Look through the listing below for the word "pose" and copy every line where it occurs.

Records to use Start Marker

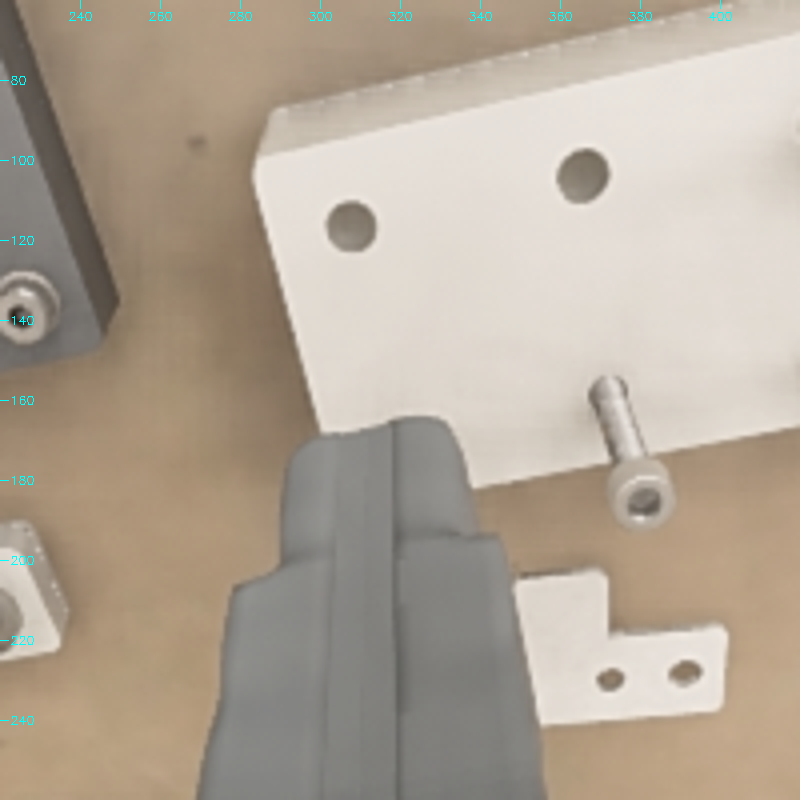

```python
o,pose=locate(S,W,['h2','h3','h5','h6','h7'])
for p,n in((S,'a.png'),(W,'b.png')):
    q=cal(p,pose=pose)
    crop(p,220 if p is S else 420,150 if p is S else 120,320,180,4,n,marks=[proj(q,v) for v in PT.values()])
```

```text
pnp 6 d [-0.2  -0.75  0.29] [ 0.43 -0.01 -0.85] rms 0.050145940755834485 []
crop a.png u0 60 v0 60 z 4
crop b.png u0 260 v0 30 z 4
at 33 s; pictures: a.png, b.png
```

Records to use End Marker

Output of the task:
o,pose=locate(S,W,['h2','h3','h5','h6','h7'])
    q=cal(p,pose=pose)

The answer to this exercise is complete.